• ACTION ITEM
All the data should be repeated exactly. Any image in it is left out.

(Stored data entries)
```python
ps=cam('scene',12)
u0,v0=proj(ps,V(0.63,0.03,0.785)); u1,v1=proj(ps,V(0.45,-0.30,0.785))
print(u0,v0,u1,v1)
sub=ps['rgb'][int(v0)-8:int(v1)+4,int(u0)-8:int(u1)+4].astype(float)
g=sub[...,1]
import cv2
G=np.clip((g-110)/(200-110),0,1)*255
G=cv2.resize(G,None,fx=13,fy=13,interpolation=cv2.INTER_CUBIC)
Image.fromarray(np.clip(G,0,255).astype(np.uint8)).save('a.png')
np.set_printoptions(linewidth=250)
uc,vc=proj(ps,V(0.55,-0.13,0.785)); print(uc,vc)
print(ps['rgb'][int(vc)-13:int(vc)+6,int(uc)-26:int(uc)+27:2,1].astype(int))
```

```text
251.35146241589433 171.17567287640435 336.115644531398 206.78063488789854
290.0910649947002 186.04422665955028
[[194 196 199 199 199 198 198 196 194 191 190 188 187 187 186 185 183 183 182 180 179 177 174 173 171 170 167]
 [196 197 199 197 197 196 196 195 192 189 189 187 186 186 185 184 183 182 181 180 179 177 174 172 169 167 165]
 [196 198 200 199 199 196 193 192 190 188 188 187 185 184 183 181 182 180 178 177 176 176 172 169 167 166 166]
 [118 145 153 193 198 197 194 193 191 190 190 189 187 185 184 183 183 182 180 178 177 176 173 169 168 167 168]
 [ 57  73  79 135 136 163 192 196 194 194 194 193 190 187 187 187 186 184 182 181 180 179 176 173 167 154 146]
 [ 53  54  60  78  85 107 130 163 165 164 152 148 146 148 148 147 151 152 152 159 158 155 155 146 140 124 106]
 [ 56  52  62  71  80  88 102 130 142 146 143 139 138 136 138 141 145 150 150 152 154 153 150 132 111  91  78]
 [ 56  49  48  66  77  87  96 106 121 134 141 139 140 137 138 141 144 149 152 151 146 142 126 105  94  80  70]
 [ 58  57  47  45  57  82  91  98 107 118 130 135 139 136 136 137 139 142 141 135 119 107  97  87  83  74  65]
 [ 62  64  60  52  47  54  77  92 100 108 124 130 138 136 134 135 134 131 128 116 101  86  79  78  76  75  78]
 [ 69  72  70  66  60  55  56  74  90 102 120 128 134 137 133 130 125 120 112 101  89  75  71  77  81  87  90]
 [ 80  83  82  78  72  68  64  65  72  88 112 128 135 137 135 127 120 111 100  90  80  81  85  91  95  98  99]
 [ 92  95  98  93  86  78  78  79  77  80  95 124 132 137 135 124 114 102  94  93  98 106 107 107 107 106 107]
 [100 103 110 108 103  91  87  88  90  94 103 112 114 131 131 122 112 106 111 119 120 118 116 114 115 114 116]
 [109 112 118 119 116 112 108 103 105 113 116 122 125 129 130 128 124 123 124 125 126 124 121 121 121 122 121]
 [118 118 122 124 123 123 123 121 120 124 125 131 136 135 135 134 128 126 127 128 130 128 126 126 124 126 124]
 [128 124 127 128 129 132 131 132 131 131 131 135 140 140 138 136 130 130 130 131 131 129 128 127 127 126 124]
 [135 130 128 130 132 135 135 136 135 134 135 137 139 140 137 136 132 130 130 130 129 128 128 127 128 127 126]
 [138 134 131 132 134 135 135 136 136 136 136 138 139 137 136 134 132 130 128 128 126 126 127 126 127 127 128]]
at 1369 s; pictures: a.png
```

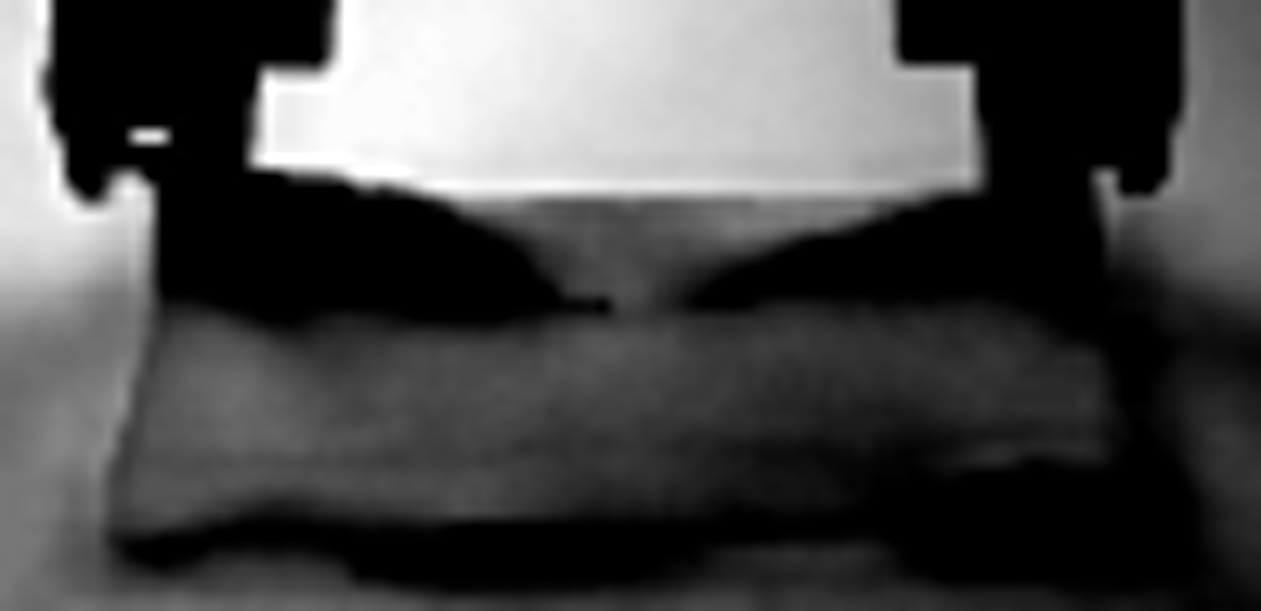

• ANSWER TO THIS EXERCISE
```python
ps=cam('scene',12)
u0,v0=proj(ps,V(0.63,0.03,0.785)); u1,v1=proj(ps,V(0.45,-0.30,0.785))
print(u0,v0,u1,v1)
sub=ps['rgb'][int(v0)-8:int(v1)+4,int(u0)-8:int(u1)+4].astype(float)
g=sub[...,1]
import cv2
G=np.clip((g-110)/(200-110),0,1)*255
G=cv2.resize(G,None,fx=13,fy=13,interpolation=cv2.INTER_CUBIC)
Image.fromarray(np.clip(G,0,255).astype(np.uint8)).save('a.png')
np.set_printoptions(linewidth=250)
uc,vc=proj(ps,V(0.55,-0.13,0.785)); print(uc,vc)
print(ps['rgb'][int(vc)-13:int(vc)+6,int(uc)-26:int(uc)+27:2,1].astype(int))
```

```text
251.35146241589433 171.17567287640435 336.115644531398 206.78063488789854
290.0910649947002 186.04422665955028
[[194 196 199 199 199 198 198 196 194 191 190 188 187 187 186 185 183 183 182 180 179 177 174 173 171 170 167]
 [196 197 199 197 197 196 196 195 192 189 189 187 186 186 185 184 183 182 181 180 179 177 174 172 169 167 165]
 [196 198 200 199 199 196 193 192 190 188 188 187 185 184 183 181 182 180 178 177 176 176 172 169 167 166 166]
 [118 145 153 193 198 197 194 193 191 190 190 189 187 185 184 183 183 182 180 178 177 176 173 169 168 167 168]
 [ 57  73  79 135 136 163 192 196 194 194 194 193 190 187 187 187 186 184 182 181 180 179 176 173 167 154 146]
 [ 53  54  60  78  85 107 130 163 165 164 152 148 146 148 148 147 151 152 152 159 158 155 155 146 140 124 106]
 [ 56  52  62  71  80  88 102 130 142 146 143 139 138 136 138 141 145 150 150 152 154 153 150 132 111  91  78]
 [ 56  49  48  66  77  87  96 106 121 134 141 139 140 137 138 141 144 149 152 151 146 142 126 105  94  80  70]
 [ 58  57  47  45  57  82  91  98 107 118 130 135 139 136 136 137 139 142 141 135 119 107  97  87  83  74  65]
 [ 62  64  60  52  47  54  77  92 100 108 124 130 138 136 134 135 134 131 128 116 101  86  79  78  76  75  78]
 [ 69  72  70  66  60  55  56  74  90 102 120 128 134 137 133 130 125 120 112 101  89  75  71  77  81  87  90]
 [ 80  83  82  78  72  68  64  65  72  88 112 128 135 137 135 127 120 111 100  90  80  81  85  91  95  98  99]
 [ 92  95  98  93  86  78  78  79  77  80  95 124 132 137 135 124 114 102  94  93  98 106 107 107 107 106 107]
 [100 103 110 108 103  91  87  88  90  94 103 112 114 131 131 122 112 106 111 119 120 118 116 114 115 114 116]
 [109 112 118 119 116 112 108 103 105 113 116 122 125 129 130 128 124 123 124 125 126 124 121 121 121 122 121]
 [118 118 122 124 123 123 123 121 120 124 125 131 136 135 135 134 128 126 127 128 130 128 126 126 124 126 124]
 [128 124 127 128 129 132 131 132 131 131 131 135 140 140 138 136 130 130 130 131 131 129 128 127 127 126 124]
 [135 130 128 130 132 135 135 136 135 134 135 137 139 140 137 136 132 130 130 130 129 128 128 127 128 127 126]
 [138 134 131 132 134 135 135 136 136 136 136 138 139 137 136 134 132 130 128 128 126 126 127 126 127 127 128]]
at 1369 s; pictures: a.png
```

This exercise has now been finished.